The demon who had chosen him did not blink.
Steel came down in a straight, economical arc.
Eiden’s boots slipped half an inch in the mud before he moved.
Eiden moved—
Late.
The blade sliced across his collarbone instead of removing his throat. Pain detonated through his shoulder, bright enough to erase breath. He staggered into another conscript, lost balance, and crashed into the mud.
Boots pounded past his head. A shield slammed down inches from his face, catching a strike that would have split his skull.
“Up!” someone barked.
He rolled. A second blade carved into the earth where he had been.
Mud filled his mouth. Blood slicked his arm.
That wasn’t foresight. It was luck.
He forced himself upright, grip wrong on the spear, fingers slick.
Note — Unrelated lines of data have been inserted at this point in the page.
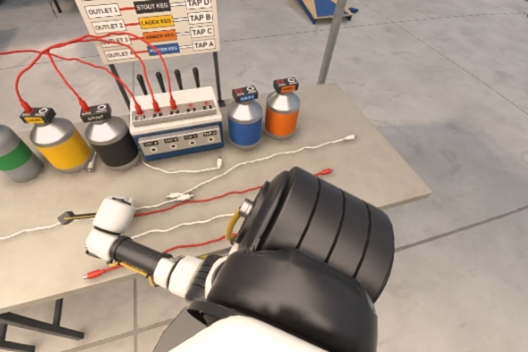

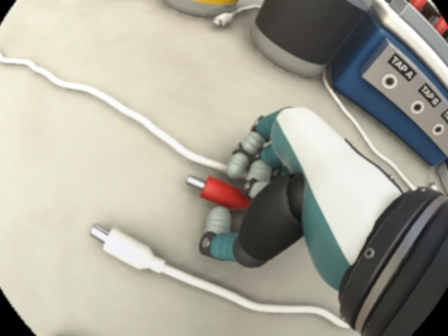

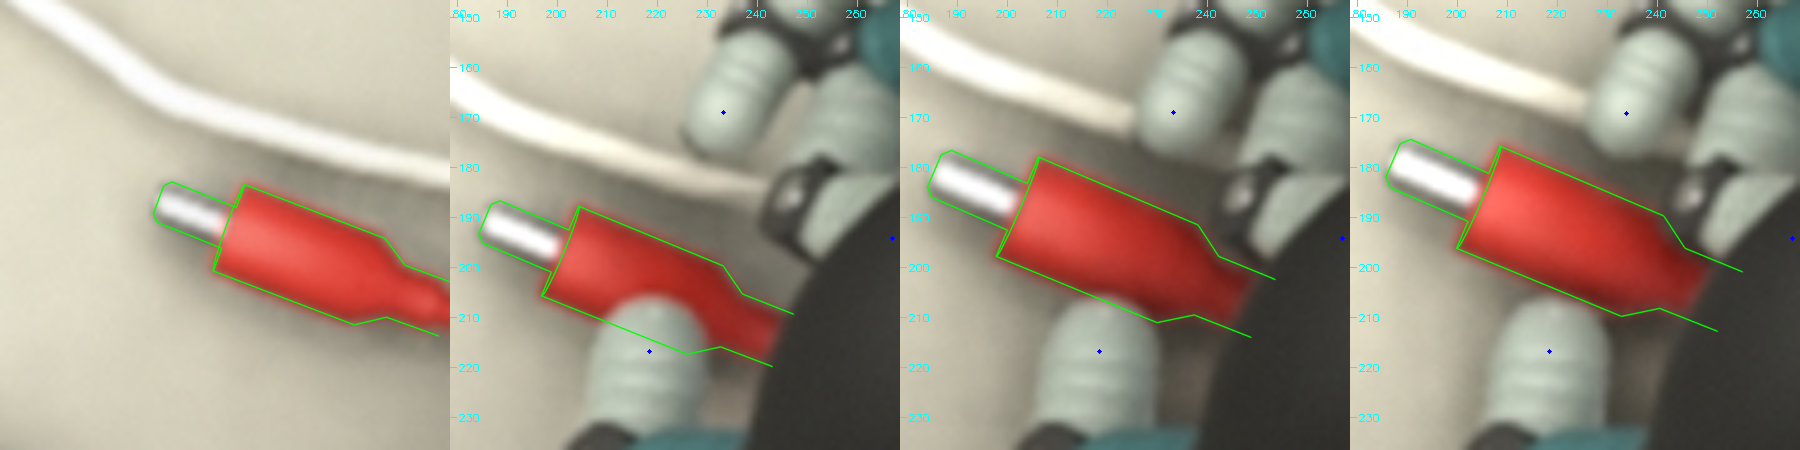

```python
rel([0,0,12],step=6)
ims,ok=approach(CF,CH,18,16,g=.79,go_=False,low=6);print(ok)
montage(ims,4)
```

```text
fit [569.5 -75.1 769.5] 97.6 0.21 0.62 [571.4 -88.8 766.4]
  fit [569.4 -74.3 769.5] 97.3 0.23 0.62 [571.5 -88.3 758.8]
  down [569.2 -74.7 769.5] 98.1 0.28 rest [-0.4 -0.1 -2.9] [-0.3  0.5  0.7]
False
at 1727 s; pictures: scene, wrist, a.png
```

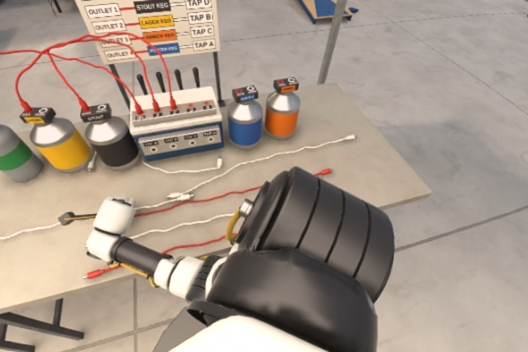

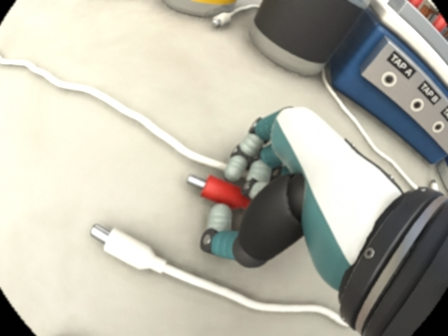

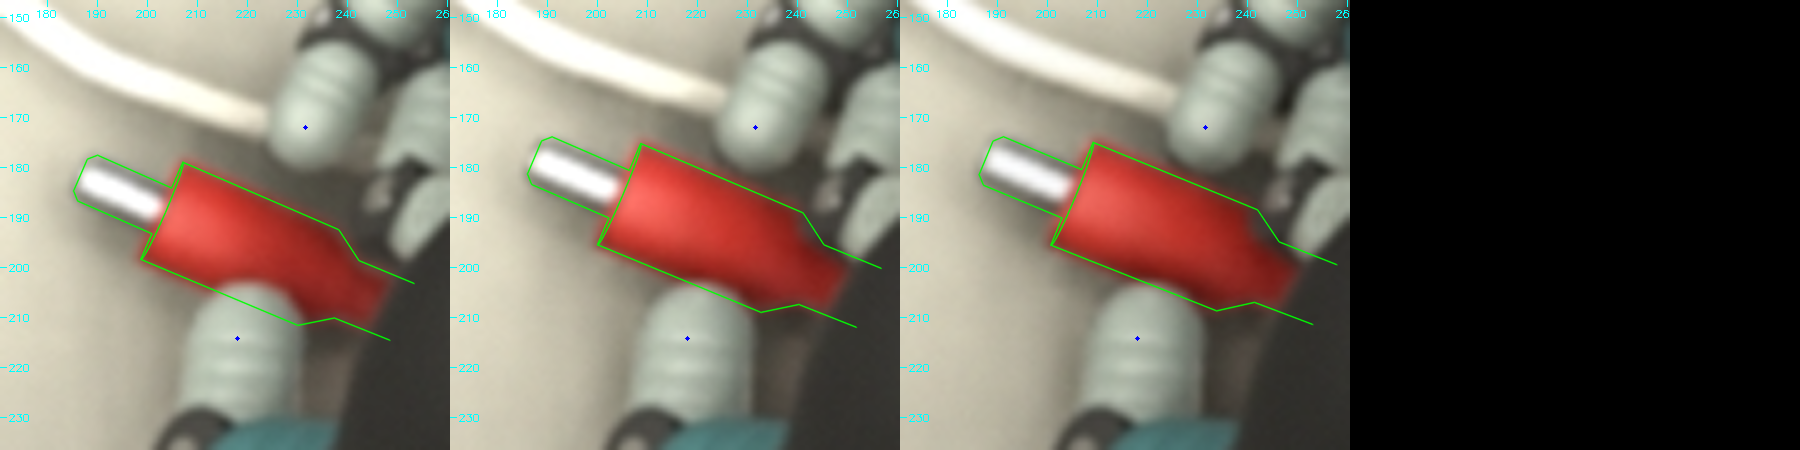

The demon stepped forward again—dark armor trimmed in muted red, movements precise and almost restrained.
No roar.
No flourish.
Just that steady, evaluating stillness.
The battlefield noise narrowed until it felt like they were fighting in a separate corridor of time.
The demon feinted left.
Eiden reacted right.
Correct.
Then the real strike came from the center.
Too fast.
Steel punched through his ribs.
Clean. Efficient.
Air fled him in a wet gasp.
The demon did not wrench the blade free immediately. He leaned in slightly, studying Eiden’s face.
Curiosity. Not hatred.
That unsettled him more.
The thought arrived as his vision tunneled.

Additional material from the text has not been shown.